No evidence was called by the defendants as to the existence of a system for handling or dealing with postage, and in that context, a blanket denial of receipt is insufficient to displace the presumption enabled by s 160 of the Evidence Act 1995. An onus lies on the defendants to call cogent evidence on such matters rather than simply contending that the document was not received: Tsoukatos v Mustafa [2007] NSWSC 614 at [40] per Hall J. Unexplained evidence of non-receipt does not in this case constitute necessary or sufficient doubt to displace the statutory presumption of delivery to the designated address: Randhawa v Serrato [2009] NSWSC 170 at [19] per Hammerschlag J. TQM Design & Construct Pty Ltd v Romeo [2011] NSWDC 143 (28 September 2011) @ [47].

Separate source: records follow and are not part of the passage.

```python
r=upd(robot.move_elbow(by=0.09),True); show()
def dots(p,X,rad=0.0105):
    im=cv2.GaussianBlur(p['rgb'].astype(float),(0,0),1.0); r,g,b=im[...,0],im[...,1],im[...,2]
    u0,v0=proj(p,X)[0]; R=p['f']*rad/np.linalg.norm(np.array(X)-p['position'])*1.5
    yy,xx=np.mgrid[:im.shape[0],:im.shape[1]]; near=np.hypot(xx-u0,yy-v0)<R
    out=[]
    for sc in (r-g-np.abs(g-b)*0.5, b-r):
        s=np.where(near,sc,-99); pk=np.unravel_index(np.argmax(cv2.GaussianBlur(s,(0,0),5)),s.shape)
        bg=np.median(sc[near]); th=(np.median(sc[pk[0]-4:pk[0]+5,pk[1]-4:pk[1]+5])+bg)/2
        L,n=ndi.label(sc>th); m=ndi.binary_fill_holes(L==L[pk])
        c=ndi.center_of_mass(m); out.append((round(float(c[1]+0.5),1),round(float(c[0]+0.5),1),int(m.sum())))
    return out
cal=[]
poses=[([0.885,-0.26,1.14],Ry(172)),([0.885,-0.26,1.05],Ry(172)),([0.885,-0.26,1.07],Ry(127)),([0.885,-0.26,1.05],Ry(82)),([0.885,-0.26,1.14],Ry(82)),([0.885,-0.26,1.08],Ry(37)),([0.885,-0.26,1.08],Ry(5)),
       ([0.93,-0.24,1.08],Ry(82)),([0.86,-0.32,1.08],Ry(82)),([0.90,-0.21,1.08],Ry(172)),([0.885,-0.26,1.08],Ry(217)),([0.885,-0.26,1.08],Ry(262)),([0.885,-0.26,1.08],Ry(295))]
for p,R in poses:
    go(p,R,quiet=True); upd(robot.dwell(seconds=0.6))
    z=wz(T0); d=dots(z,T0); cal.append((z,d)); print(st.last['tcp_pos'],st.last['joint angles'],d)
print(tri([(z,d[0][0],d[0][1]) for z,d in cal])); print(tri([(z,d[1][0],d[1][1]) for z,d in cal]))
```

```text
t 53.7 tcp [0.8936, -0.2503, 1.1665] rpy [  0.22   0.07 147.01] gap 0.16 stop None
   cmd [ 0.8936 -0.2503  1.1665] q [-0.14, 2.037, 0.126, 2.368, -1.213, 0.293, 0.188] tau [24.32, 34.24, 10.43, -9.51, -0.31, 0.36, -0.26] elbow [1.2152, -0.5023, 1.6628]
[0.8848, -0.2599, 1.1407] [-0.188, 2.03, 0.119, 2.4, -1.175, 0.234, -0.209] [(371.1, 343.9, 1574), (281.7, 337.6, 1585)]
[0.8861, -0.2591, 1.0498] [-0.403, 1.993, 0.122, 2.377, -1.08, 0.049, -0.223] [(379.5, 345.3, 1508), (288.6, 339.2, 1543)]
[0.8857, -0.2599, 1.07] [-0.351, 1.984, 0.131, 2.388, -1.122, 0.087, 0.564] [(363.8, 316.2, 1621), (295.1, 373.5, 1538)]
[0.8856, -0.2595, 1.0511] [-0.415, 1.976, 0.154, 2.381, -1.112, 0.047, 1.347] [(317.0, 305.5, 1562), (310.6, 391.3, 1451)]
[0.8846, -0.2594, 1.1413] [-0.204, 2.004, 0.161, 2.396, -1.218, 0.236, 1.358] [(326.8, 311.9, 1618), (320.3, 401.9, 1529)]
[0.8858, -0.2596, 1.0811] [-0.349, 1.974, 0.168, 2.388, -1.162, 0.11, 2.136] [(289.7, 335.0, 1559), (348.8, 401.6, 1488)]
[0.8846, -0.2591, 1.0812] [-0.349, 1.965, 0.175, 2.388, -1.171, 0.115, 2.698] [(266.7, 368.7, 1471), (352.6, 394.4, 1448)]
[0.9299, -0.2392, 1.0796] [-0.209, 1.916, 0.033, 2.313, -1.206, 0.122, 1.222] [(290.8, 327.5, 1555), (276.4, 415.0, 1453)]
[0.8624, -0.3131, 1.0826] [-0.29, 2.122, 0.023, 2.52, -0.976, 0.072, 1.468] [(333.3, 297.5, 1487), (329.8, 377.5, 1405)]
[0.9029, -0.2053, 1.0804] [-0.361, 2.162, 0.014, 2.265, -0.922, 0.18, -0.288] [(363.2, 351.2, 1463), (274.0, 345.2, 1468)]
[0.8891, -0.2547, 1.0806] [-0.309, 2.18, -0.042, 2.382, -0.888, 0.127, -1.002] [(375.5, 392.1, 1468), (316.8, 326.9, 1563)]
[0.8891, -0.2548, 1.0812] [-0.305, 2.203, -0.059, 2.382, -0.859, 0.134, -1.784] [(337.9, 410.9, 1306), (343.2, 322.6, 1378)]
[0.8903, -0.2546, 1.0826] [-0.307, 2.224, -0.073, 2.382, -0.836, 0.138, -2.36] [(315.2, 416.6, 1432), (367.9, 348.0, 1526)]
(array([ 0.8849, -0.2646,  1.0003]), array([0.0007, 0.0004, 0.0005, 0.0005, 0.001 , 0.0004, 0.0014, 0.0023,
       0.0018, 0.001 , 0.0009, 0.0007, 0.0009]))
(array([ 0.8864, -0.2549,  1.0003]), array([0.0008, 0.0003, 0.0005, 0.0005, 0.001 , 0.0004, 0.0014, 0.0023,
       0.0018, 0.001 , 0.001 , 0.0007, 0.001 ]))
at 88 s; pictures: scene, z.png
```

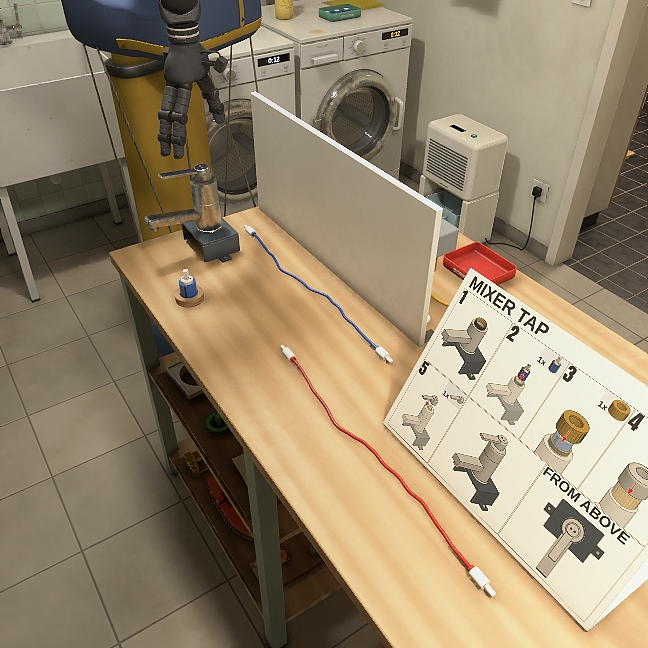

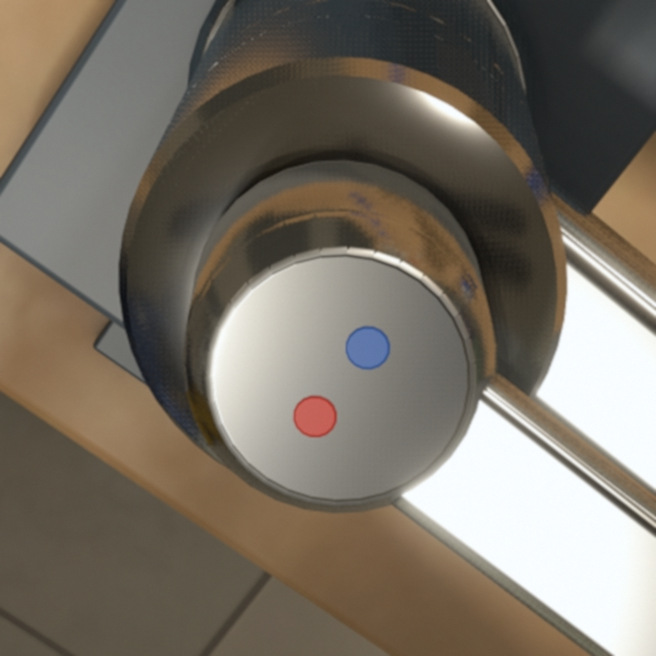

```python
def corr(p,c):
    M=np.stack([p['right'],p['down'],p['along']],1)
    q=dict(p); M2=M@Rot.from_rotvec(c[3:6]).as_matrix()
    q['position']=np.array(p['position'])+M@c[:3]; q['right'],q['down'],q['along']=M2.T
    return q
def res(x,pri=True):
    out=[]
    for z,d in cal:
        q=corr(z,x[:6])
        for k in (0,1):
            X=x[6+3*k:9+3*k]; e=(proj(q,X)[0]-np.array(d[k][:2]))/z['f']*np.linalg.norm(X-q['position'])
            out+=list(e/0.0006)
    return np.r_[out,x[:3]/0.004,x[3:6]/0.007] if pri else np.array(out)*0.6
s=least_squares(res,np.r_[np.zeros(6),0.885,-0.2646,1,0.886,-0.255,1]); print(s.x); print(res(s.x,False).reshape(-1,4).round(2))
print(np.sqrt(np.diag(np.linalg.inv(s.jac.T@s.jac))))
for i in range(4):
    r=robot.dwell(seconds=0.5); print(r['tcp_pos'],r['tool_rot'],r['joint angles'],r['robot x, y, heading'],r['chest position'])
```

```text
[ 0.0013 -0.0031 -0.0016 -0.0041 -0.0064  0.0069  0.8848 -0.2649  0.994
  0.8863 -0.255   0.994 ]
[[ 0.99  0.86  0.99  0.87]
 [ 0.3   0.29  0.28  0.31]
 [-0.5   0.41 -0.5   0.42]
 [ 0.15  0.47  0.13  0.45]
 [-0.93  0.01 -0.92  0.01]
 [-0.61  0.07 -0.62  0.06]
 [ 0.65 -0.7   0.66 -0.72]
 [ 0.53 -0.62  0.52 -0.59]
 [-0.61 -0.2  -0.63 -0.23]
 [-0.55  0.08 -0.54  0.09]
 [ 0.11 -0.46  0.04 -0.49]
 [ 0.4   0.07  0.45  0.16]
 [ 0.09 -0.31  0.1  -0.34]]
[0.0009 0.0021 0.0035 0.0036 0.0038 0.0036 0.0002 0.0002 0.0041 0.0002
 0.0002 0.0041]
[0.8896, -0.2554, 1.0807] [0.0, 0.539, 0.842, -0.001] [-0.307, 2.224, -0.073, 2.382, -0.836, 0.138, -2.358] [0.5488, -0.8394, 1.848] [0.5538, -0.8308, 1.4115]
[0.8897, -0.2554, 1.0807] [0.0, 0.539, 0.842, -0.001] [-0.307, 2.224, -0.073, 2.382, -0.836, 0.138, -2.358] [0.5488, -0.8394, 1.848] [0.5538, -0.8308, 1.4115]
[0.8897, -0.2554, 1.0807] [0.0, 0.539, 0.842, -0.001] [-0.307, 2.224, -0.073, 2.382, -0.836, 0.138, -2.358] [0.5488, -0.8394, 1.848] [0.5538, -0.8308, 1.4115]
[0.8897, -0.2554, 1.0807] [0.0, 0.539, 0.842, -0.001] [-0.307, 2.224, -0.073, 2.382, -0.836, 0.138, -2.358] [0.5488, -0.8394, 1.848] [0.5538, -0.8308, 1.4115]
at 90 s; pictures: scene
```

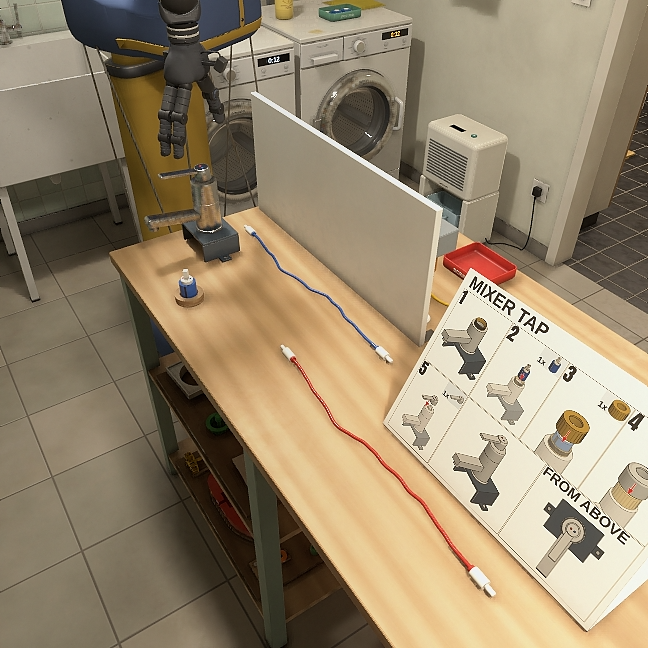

Similarly in Leveraged Equities Limited v Goodridge [2011] FCAFC 3 (18 January 2011) the Federal Court considered the similar section of the commonwealth act
Importantly, his Honour accepted … evidence of a “detailed and generally reliable system” for the despatch of important documents <and> there was no evidence that any correspondence had been returned …. Second, his Honour found that Mr Goodridge’s files “were not always in proper order.” The presumption is to be made unless evidence sufficient to raise doubt about the presumption is adduced. Submissions that systems sometimes fail and that the system did not operate as expected is ‘not evidence that fell within to sec 160’.
So for defendants setting aside a judgement entered up by default is no walk in the park. Such applications require quite a few details and some supporting evidence.